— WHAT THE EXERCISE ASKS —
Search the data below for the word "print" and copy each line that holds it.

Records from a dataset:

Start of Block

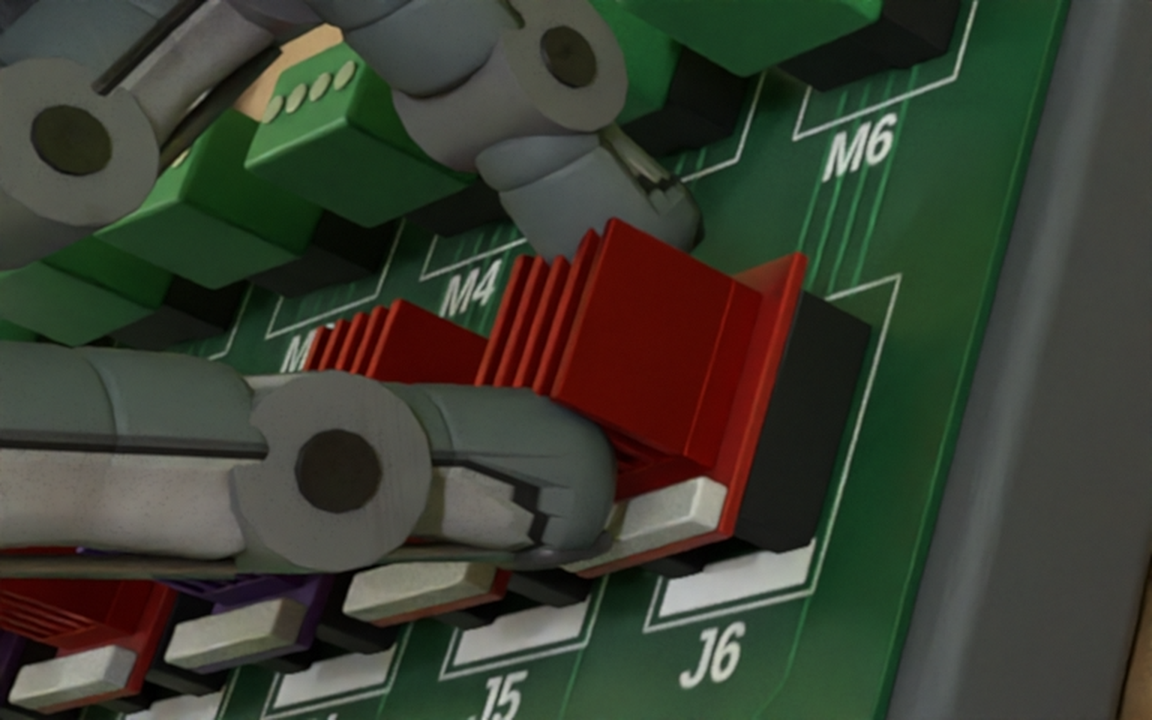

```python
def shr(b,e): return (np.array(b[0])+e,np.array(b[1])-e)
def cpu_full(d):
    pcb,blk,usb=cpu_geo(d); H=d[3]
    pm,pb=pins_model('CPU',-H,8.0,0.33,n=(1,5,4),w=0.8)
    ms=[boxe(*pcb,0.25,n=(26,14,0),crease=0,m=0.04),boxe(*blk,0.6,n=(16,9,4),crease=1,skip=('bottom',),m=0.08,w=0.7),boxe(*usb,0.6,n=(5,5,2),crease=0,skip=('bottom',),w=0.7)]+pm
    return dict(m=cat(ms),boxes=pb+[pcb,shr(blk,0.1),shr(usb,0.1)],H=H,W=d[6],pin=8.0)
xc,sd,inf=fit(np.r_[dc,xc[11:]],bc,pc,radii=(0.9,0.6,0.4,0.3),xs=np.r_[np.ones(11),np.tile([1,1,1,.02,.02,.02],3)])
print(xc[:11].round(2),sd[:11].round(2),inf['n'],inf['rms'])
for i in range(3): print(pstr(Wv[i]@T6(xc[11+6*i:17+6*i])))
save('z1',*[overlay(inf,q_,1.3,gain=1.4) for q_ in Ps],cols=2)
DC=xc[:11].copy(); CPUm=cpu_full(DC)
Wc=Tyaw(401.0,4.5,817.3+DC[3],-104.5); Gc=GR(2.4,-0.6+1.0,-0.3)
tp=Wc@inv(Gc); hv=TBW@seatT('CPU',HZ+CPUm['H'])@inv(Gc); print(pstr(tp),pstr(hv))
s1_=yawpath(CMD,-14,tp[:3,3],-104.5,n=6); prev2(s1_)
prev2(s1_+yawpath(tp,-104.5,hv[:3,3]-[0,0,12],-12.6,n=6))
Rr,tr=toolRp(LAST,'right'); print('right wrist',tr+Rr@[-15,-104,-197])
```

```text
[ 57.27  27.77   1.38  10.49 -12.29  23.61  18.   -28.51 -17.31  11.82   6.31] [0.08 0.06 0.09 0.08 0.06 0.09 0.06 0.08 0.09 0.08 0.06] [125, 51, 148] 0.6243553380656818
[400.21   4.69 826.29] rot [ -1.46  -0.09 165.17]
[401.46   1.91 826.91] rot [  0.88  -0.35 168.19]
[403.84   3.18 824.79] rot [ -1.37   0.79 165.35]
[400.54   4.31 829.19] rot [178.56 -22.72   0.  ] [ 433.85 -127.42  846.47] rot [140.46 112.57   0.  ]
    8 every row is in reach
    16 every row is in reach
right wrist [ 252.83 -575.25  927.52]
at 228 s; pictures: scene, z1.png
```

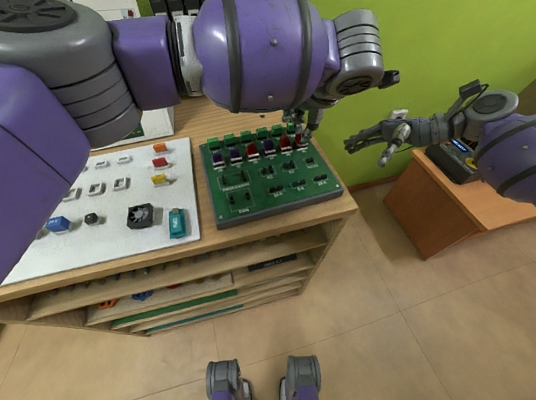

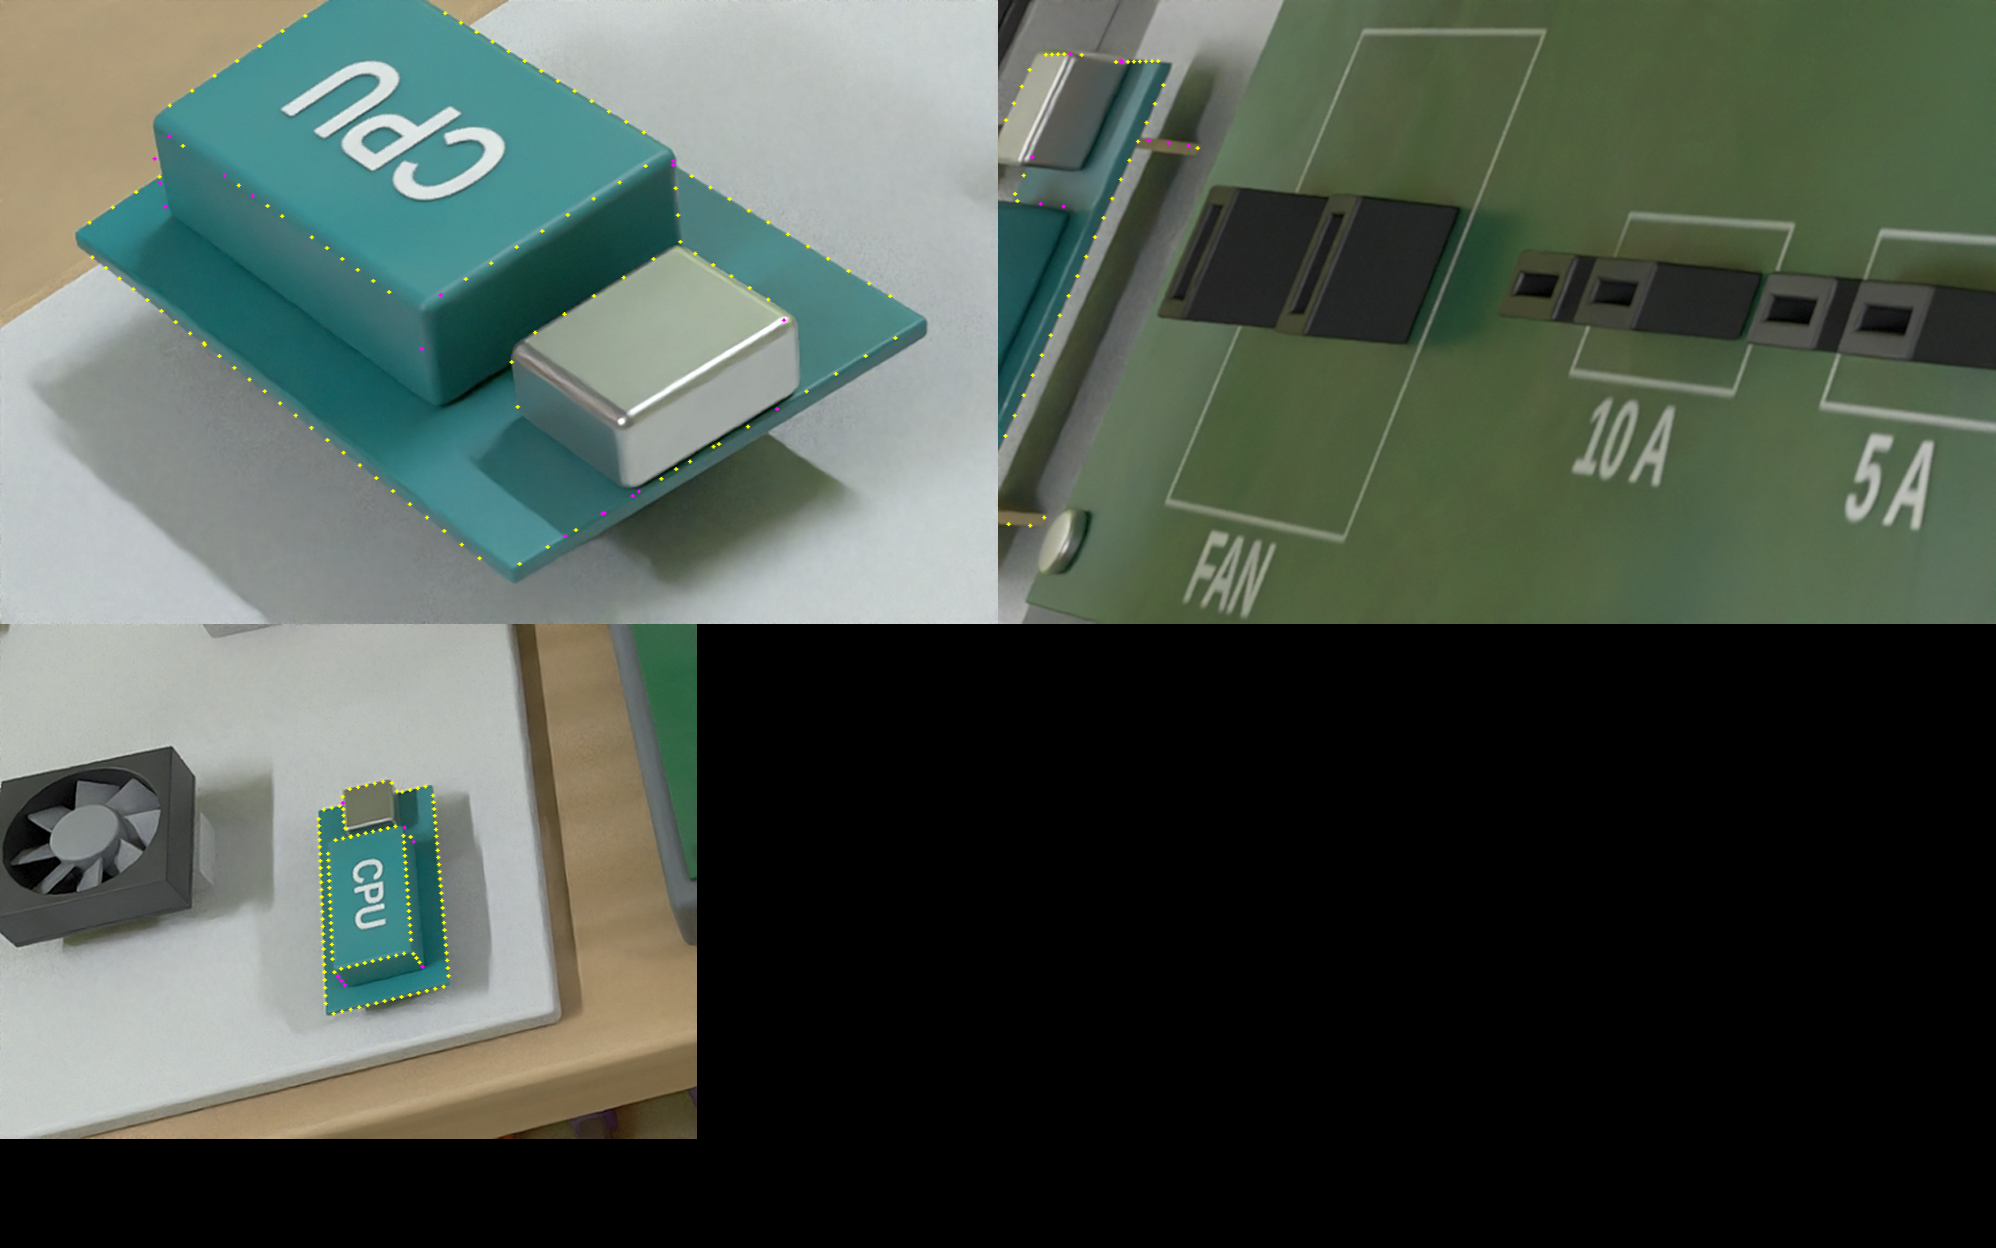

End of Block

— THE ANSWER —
print(xc[:11].round(2),sd[:11].round(2),inf['n'],inf['rms'])
for i in range(3): print(pstr(Wv[i]@T6(xc[11+6*i:17+6*i])))
tp=Wc@inv(Gc); hv=TBW@seatT('CPU',HZ+CPUm['H'])@inv(Gc); print(pstr(tp),pstr(hv))
Rr,tr=toolRp(LAST,'right'); print('right wrist',tr+Rr@[-15,-104,-197])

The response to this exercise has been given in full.